Witt smiled. “Jana runs the truck. I run the marketing. We just added a second truck, so now I can joke I manage the fleet.”
“Good for you.” Again, more accomplishments from another branch of the family. Maybe coming home had been a bad idea.
“You’ll be here for the wedding, won’t you? October?”
It bugged him that some folks assumed he was staying. That he’d washed up his rodeo career for good when that wasn’t the case at all. “I’ll be out on the tour by then. Or at least following the tour, in training. But sure, I’ll try to make it back.”
Witt shouldn’t have looked so surprised. “Back? You’re going back to it? That soon?”
“Why shouldn’t I?” Luke shot back. “I’m fine. I’m healing faster than anyone expected. Of course I’ll be back...and soon.”

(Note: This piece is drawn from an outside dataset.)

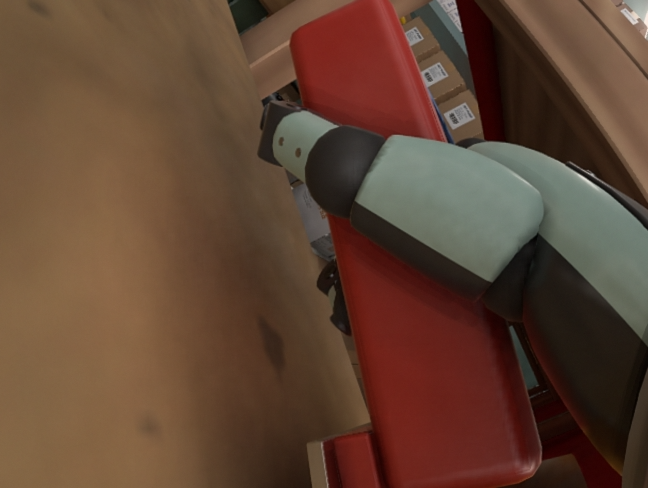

Witt held up his hands. “Hey, hey, no harm no foul. I’m happy for you, man. I’d thought you were...”
“You thought what, exactly?” Luke challenged, feeling heat rise up his spine. The inkling that anyone thought he was finished in the rodeo just made him nuts. “Do you se
e any cane, any crutches? I’m fine. Fine and getting stronger.”
“Okay,” Witt said. “I didn’t mean to imply anything. Jana and I just want you at the wedding, that’s all.”

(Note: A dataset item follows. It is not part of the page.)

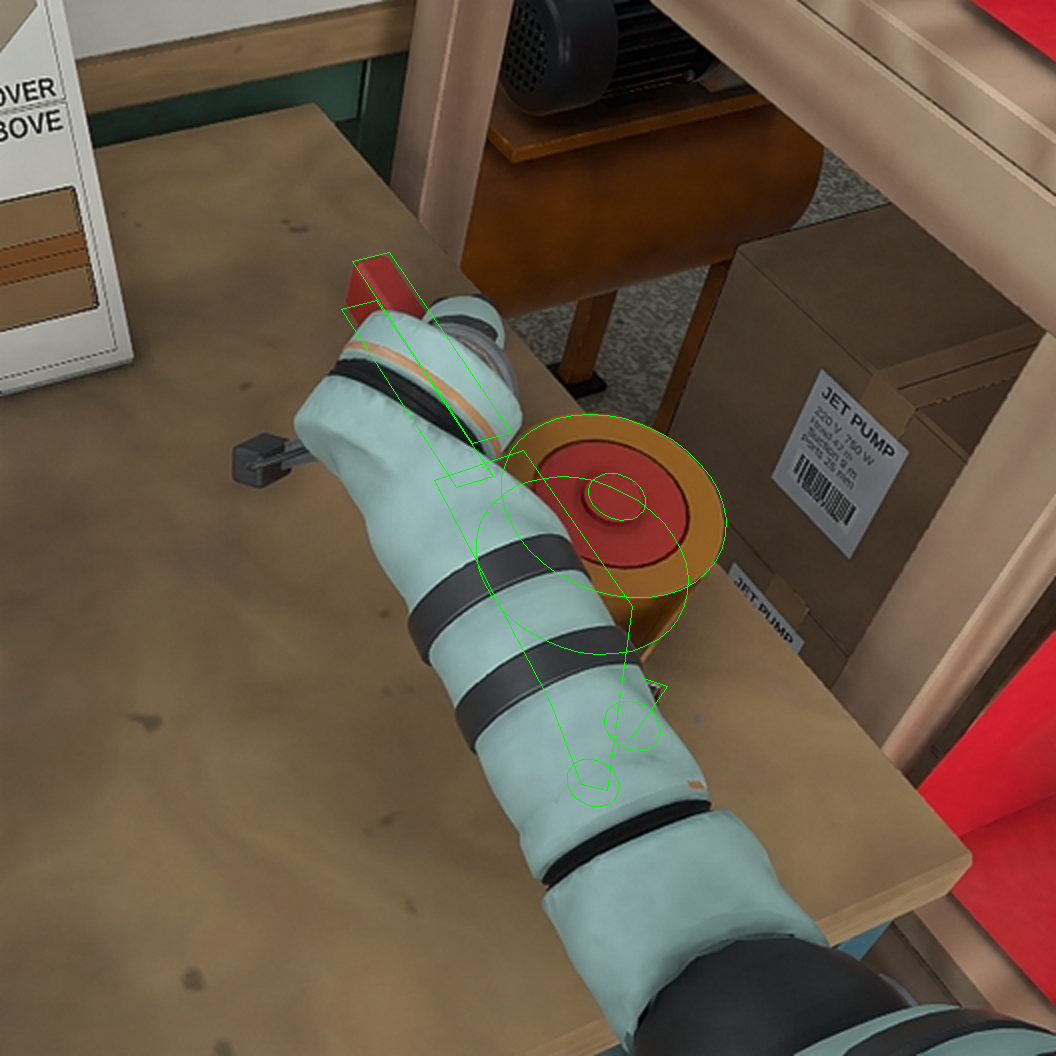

“I’ll try.” Luke left without picking up the burgers his sister-in-law, Brooke, had asked for. They had enough bison meat at home and he didn’t want to be in there anymore.
Chapter Seven
The shiny vehicle’s door opened and a set of long legs extended out onto the gravel. Ruby took in the full picture almost as quickly as Luke ran his eyes up and down the statuesque brunette. Fancy white jeans tucked into fancy black boots, expertly mussed hair, curves that would stop a stampede. “Well, hello there, Luke Buckton!”

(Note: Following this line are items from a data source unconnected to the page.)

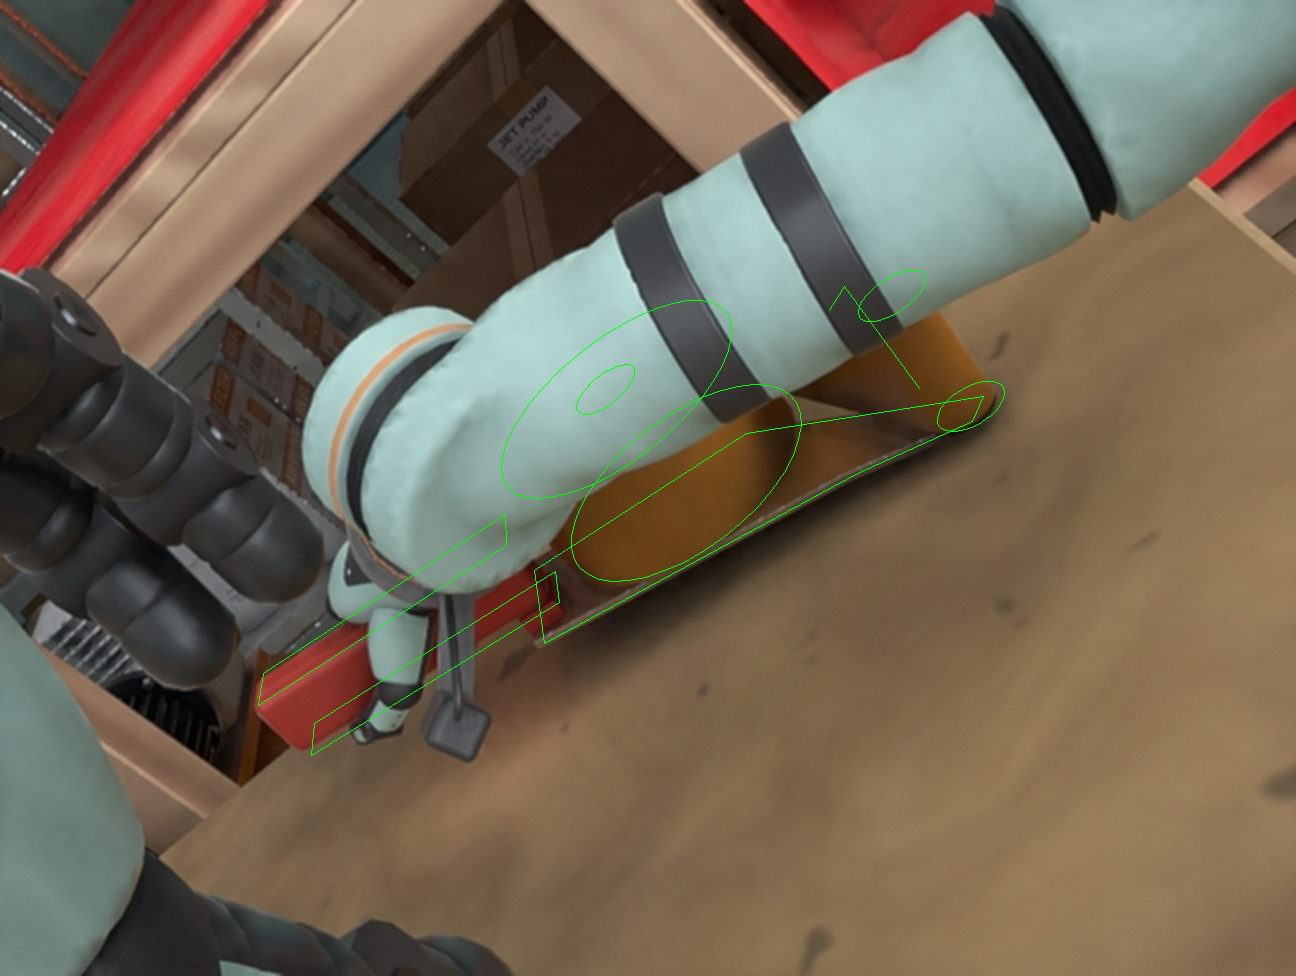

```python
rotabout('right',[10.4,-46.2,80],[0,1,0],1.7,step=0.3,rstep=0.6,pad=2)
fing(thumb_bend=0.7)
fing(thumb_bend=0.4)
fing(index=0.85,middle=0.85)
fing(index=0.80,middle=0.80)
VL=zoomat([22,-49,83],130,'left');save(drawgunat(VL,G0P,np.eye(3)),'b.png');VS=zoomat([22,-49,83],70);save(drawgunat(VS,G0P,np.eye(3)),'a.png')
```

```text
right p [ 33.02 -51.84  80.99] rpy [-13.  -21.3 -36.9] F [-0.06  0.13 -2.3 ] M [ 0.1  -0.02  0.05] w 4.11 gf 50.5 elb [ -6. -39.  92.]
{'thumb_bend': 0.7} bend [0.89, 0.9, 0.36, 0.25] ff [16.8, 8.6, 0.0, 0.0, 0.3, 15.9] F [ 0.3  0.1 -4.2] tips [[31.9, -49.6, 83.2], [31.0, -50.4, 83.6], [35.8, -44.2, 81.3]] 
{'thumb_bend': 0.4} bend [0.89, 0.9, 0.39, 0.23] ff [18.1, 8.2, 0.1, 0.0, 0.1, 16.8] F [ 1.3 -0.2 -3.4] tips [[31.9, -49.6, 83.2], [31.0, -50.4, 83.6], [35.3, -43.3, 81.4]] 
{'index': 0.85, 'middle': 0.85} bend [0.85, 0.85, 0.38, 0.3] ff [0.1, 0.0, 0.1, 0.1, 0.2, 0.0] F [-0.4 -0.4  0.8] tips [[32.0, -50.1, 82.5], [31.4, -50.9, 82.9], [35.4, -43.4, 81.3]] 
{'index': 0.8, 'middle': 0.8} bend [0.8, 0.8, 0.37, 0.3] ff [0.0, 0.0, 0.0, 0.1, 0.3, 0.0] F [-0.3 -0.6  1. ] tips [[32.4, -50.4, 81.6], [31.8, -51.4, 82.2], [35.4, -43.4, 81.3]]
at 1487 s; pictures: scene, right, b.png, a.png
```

Pro Bull Rider Magazine had said they were sending a journalist, not a spokesmodel. Ruby felt three inches tall and nearly invisible. In ten minutes it would be as if she wasn’t even there.
“You have to be Rachel Hartman,” Luke rose from his chair on the ranch house lawn as if carried by the breeze, all effortless athletic grace. Of course, that was all for show, since they were taking a break from a series of challenging exercises that had had him breaking out in a sweat only ten minutes before. “I thought you were coming tomorrow.”
“I was, but my other assignment ended early and a seat opened up on an Austin flight. Who needs a day at home to do laundry when I can get started on what could be the story of the year?”
“I don’t know if the Gap House is ready for you,” Ruby said as she stood up. “Did you check?” She’d kept her mouth shut about how glad she was the reporter was staying at the little inn in town rather than out here on the ranch. Twenty-four-hour media access had to be a bad thing, even for the likes of Luke.
“First thing I thought of—I’m all set. So there was no reason for me to wait another day. Hope that’s all right. I probably should have called first, but I was on a roll.”
I can just imagine, Ruby thought darkly. She told herself not to judge, but the gorgeous brunette smiling at Luke pressed every one of Ruby’s buttons and there was no help for it.